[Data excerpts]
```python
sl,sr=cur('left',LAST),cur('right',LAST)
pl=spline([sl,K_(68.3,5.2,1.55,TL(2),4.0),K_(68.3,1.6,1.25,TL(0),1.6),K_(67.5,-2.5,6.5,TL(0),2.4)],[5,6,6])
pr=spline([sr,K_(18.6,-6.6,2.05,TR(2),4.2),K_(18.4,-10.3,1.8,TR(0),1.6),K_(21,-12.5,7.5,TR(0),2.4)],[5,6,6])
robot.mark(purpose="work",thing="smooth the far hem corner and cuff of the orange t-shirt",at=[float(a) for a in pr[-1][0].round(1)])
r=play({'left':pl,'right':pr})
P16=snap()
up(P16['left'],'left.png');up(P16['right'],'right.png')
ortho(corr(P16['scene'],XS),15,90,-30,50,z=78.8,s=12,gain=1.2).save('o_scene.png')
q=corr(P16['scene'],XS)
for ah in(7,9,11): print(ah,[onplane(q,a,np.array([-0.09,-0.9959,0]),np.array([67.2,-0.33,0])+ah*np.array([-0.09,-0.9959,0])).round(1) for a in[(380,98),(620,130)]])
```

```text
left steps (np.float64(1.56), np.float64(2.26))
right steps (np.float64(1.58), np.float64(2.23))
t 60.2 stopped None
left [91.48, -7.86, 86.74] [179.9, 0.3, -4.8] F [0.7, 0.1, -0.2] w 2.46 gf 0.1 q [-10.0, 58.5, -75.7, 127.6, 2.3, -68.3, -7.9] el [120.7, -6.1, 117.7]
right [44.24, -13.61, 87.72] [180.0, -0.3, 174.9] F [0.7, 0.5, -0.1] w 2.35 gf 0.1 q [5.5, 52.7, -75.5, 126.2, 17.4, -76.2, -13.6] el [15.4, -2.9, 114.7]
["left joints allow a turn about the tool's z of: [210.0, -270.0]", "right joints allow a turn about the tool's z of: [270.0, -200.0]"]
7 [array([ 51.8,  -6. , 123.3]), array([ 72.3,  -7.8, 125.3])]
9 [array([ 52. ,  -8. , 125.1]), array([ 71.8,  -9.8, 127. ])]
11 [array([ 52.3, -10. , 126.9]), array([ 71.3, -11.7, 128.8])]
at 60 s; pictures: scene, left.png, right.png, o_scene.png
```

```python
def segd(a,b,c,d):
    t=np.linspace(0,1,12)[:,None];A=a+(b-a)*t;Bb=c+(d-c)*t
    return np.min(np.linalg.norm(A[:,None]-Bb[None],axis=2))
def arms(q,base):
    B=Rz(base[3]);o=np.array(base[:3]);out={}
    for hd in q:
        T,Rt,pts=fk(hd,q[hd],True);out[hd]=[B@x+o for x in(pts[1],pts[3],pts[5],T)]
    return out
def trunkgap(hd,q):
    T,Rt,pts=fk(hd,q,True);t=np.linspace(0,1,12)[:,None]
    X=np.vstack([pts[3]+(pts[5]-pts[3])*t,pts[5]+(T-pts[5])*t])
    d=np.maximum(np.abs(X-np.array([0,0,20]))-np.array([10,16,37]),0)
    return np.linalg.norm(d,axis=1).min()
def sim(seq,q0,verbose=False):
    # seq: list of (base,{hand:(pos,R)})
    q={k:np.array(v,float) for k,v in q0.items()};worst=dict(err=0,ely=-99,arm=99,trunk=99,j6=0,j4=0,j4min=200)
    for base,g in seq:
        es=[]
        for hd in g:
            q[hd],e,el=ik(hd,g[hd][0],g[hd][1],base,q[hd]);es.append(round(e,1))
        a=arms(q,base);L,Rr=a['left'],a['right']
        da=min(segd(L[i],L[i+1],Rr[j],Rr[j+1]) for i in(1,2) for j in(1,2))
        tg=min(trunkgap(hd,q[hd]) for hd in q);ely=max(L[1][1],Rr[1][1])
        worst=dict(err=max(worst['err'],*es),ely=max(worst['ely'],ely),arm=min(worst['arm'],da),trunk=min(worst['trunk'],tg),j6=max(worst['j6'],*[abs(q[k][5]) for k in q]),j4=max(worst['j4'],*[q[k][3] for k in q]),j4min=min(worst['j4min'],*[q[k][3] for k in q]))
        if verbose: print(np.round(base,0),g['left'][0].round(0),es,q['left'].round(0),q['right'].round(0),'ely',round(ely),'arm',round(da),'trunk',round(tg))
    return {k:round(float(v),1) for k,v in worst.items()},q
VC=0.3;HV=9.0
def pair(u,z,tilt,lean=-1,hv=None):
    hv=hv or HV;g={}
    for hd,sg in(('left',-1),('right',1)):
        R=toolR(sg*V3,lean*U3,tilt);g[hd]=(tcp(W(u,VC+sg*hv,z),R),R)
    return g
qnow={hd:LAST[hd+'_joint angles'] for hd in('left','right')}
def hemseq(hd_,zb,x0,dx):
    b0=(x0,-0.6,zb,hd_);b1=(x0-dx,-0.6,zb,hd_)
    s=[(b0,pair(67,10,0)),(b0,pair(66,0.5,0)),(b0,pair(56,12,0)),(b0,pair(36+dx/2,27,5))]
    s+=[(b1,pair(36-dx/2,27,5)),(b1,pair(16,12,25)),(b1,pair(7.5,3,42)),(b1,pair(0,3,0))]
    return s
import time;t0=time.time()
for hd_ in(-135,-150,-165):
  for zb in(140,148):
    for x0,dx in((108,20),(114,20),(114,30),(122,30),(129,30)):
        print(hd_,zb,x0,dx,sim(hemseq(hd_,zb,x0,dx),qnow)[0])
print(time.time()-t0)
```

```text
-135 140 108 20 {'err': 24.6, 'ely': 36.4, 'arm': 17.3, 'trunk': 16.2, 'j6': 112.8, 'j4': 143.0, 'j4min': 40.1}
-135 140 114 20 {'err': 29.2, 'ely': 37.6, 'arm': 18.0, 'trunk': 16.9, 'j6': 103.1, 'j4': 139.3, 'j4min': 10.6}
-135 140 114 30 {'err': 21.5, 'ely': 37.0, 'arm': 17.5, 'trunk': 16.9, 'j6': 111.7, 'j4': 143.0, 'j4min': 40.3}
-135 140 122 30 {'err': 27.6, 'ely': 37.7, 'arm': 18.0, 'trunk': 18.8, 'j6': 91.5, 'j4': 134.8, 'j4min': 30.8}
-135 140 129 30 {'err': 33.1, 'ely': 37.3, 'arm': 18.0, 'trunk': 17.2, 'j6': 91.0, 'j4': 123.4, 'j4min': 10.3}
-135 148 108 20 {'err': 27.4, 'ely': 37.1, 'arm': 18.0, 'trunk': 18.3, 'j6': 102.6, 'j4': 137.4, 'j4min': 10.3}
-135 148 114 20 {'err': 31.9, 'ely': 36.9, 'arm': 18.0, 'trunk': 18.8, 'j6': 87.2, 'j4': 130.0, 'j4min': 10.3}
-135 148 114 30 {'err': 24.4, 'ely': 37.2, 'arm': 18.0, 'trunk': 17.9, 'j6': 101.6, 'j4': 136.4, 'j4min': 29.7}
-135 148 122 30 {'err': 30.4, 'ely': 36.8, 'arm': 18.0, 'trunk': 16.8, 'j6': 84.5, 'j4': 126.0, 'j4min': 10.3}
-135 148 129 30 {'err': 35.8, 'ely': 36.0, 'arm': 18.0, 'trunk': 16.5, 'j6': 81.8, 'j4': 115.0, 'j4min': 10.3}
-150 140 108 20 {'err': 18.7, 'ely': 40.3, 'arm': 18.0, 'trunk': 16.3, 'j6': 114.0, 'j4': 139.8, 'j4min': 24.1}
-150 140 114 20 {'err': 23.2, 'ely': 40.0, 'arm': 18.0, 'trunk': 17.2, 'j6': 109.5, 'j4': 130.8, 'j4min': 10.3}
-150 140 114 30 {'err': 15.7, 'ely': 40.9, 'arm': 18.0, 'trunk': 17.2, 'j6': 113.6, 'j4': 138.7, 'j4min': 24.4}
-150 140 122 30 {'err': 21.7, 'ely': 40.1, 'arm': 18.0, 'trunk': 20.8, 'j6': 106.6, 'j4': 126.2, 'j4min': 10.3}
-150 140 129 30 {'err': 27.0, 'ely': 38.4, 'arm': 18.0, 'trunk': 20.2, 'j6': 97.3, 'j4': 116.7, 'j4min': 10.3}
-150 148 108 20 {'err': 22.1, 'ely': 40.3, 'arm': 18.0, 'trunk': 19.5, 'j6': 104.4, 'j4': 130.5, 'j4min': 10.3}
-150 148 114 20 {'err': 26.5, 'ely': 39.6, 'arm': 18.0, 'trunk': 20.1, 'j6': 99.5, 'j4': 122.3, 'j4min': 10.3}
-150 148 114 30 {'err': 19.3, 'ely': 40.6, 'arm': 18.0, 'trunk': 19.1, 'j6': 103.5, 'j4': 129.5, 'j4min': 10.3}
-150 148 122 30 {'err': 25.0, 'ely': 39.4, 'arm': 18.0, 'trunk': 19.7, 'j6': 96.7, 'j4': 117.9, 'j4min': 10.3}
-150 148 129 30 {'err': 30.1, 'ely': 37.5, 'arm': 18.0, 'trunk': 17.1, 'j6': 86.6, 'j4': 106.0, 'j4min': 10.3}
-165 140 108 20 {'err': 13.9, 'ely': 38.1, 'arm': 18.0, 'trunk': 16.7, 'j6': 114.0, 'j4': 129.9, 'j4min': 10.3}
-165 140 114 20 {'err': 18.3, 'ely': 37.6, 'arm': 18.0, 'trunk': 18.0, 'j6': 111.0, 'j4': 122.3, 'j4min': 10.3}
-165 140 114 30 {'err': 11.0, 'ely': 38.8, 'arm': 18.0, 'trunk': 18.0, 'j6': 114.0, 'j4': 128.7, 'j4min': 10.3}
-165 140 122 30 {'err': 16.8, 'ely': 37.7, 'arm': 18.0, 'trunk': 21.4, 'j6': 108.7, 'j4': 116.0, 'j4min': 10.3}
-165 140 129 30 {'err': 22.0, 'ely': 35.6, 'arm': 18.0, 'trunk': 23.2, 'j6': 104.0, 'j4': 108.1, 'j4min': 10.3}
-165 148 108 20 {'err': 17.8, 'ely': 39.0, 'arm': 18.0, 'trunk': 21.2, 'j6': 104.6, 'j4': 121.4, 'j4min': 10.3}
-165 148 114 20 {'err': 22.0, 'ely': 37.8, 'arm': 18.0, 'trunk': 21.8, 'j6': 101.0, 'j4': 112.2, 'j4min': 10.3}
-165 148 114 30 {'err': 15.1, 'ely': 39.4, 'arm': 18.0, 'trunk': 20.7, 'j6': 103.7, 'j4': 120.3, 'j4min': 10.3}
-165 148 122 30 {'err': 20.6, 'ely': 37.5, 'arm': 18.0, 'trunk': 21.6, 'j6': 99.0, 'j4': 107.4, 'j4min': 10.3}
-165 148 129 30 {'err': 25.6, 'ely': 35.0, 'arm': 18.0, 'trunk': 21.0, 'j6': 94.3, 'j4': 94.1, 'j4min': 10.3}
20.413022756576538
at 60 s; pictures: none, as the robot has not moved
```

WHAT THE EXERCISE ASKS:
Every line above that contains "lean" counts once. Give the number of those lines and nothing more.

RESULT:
2